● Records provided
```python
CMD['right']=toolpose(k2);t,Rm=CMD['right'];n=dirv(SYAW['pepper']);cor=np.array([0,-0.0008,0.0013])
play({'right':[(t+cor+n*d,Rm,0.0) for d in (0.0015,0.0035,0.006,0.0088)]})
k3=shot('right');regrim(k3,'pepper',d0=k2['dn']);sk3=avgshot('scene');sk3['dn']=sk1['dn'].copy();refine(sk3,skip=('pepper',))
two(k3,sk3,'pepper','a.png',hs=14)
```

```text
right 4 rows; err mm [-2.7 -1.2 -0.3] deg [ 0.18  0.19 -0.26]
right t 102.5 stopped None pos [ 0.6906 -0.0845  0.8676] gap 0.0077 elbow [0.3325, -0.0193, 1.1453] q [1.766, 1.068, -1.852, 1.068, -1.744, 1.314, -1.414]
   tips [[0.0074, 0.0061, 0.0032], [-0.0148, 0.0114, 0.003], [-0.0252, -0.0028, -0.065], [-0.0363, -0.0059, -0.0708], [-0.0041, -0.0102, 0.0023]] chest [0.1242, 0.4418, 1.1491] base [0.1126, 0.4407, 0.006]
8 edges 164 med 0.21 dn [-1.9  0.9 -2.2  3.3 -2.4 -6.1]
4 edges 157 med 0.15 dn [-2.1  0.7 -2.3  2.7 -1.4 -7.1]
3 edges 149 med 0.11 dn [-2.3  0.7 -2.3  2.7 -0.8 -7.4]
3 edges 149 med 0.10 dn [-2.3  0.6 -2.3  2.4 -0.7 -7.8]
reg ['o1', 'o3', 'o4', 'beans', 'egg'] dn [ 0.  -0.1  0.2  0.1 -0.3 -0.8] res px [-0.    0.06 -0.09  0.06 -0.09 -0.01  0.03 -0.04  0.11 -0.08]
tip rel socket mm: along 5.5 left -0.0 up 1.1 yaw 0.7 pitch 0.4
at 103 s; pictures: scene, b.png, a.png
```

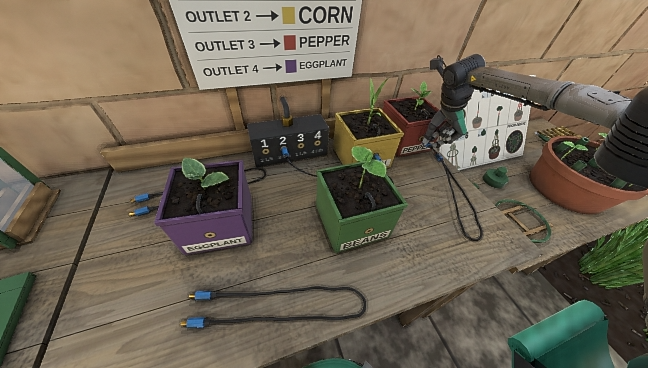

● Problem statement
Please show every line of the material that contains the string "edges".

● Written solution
8 edges 164 med 0.21 dn [-1.9  0.9 -2.2  3.3 -2.4 -6.1]
4 edges 157 med 0.15 dn [-2.1  0.7 -2.3  2.7 -1.4 -7.1]
3 edges 149 med 0.11 dn [-2.3  0.7 -2.3  2.7 -0.8 -7.4]
3 edges 149 med 0.10 dn [-2.3  0.6 -2.3  2.4 -0.7 -7.8]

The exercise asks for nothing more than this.